Russia is second in the list with $104 billion average outflow of illicit finances per annum, followed by Mexico ($52.8 billion per annum) and India ($51 billion per annum), according to the annual report released by Global Financial Integrity (GFI), a Washington-based research and advisory organization, Wednesday.
Notably, India's black money outflow is more than the country's defense budget of $50 billion.
More money flows illegally out of developing and emerging countries each year than they receive in foreign direct investment and foreign aid combined. The illegal capital outflows stem from tax evasion, crime, corruption and other illicit activity, the report said. A record $1.1 trillion flowed illicitly out of developing and emerging economies in 2013, the latest year for which data is available. In all, during this decade-long period of 2004-2014, GFI estimates that more than half a trillion rupees ($510 billion) went out of India and in the case of China the figure was $1.39 trillion and Russia $1 trillion.
Titled "Illicit Financial Flows from Developing Countries: 2004-2013," the study shows that illicit financial flows first surpassed $1 trillion in 2011 and have grown to $1.1 trillion in 2013, marking a dramatic increase from 2004, when illicit outflows totaled just $465.3 billion.

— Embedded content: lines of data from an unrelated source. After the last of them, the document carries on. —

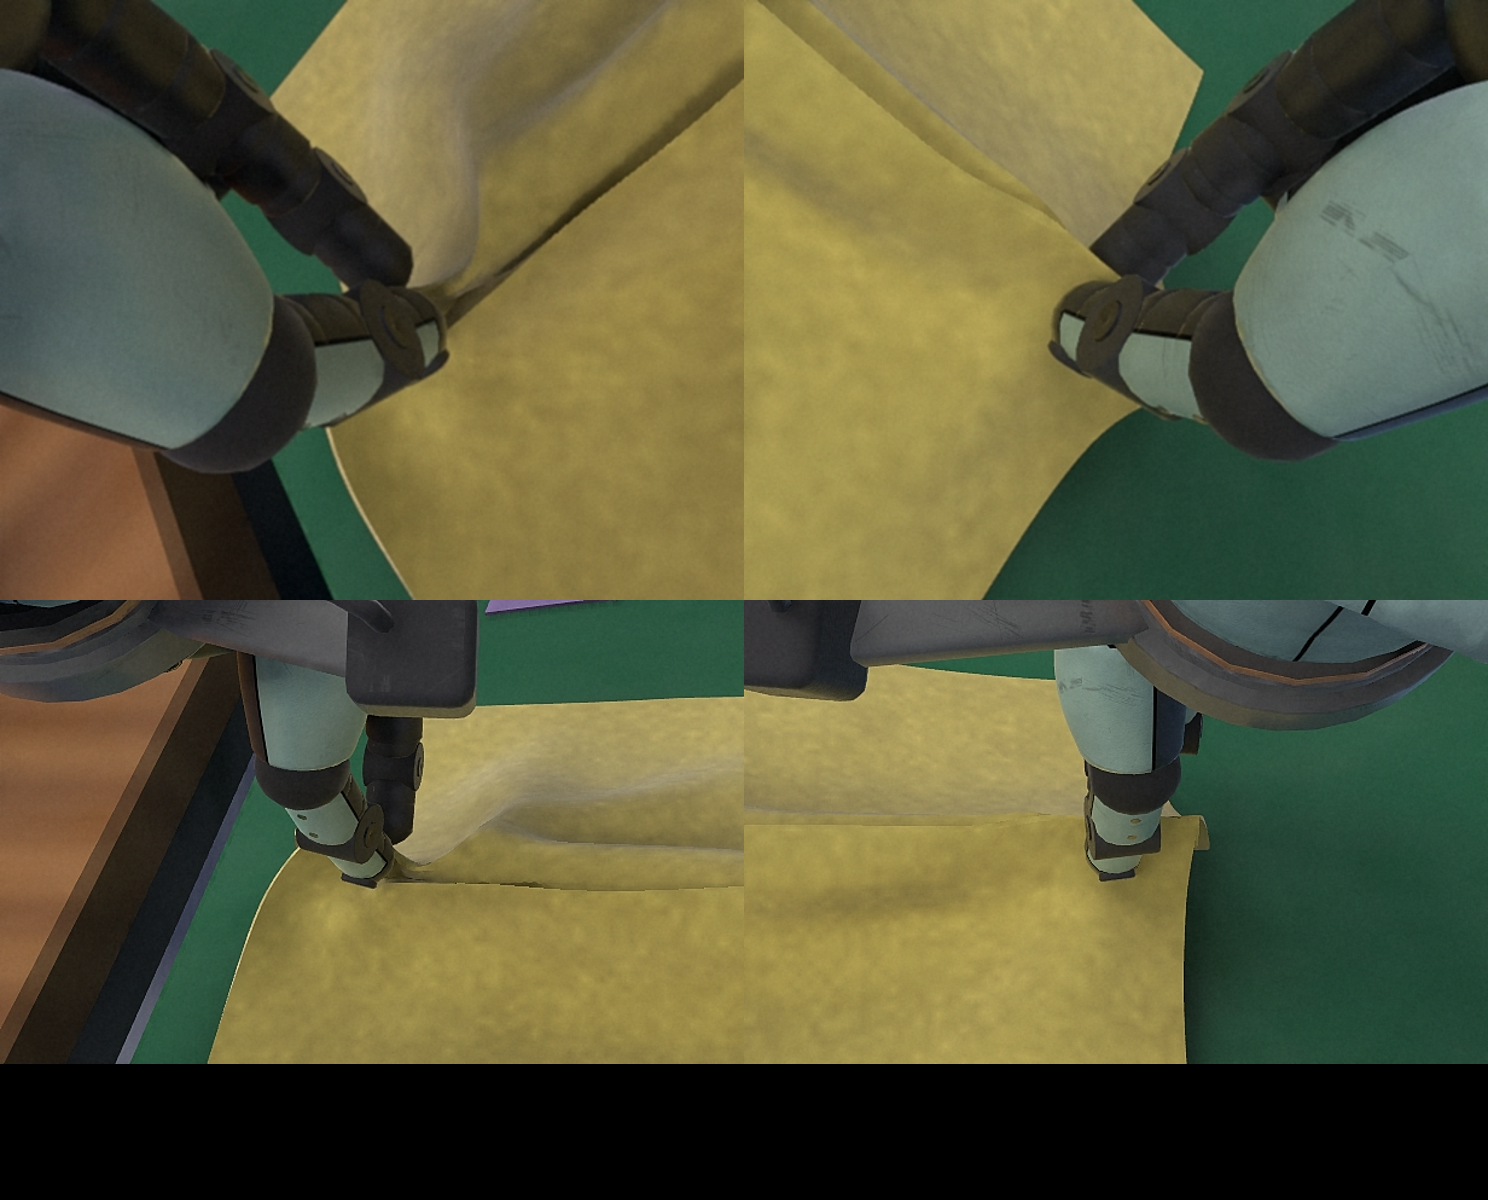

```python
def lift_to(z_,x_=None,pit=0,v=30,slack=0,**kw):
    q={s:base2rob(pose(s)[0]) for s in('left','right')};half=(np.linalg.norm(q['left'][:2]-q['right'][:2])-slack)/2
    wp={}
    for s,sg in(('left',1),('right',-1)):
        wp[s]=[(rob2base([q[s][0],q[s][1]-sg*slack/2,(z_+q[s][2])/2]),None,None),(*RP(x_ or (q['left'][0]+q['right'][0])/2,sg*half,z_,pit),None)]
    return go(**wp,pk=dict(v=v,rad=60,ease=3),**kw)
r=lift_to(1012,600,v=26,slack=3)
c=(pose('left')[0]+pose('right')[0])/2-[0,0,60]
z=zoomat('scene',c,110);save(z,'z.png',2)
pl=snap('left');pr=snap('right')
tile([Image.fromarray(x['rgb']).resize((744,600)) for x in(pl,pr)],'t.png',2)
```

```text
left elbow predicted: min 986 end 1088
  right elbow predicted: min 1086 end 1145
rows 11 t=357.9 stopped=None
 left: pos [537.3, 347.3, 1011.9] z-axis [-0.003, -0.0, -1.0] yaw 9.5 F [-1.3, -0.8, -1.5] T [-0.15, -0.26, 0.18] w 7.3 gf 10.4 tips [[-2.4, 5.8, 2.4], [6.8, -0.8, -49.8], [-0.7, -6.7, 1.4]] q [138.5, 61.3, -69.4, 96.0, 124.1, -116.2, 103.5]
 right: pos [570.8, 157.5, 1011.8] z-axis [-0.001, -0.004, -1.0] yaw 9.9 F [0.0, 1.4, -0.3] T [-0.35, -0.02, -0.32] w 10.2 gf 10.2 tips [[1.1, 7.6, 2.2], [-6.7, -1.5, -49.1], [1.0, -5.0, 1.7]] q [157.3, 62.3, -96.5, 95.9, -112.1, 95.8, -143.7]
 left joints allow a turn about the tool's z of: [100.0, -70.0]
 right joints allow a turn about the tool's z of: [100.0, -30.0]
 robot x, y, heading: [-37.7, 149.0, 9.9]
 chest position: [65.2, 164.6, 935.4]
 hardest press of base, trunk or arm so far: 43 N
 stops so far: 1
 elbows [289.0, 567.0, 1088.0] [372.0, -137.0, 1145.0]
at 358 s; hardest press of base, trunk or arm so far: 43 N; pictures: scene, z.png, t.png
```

China also had the largest illicit outflows of black money in any country in 2013, amounting to a staggering $258.64 billion in just that one year.
This study clearly demonstrates that illicit financial flows are the most damaging economic problem faced by the world's developing and emerging economies, said GFI President Raymond Baker, a longtime authority on financial crime.
GFI recommends that world leaders should focus on curbing opacity in the global financial system, which facilitates these outflows.
It calls on Governments to establish public registries of verified beneficial ownership information on all legal entities. And all banks should know the true beneficial owners of any account opened in their financial institution, it said. Policymakers should require multinational companies to publicly disclose their revenues, profits, losses, sales, taxes paid, subsidiaries and staff levels on a country-by- country basis. Also, all countries should actively participate in the worldwide movement towards the automatic exchange of tax information as endorsed by the OECD and the G20, it added.
Customs agencies should treat trade transactions involving a tax haven with the highest level of scrutiny, the report said. Governments should significantly boost their customs enforcement by equipping and training officers to better detect intentional mis-invoicing of trade transactions, particularly through access to real-time world market pricing information at a detailed commodity level, it said. GFI recommended that governments sign on to the Addis Tax Initiative to further support efforts to curb Illicit Financial Flows as a key component of the development agenda.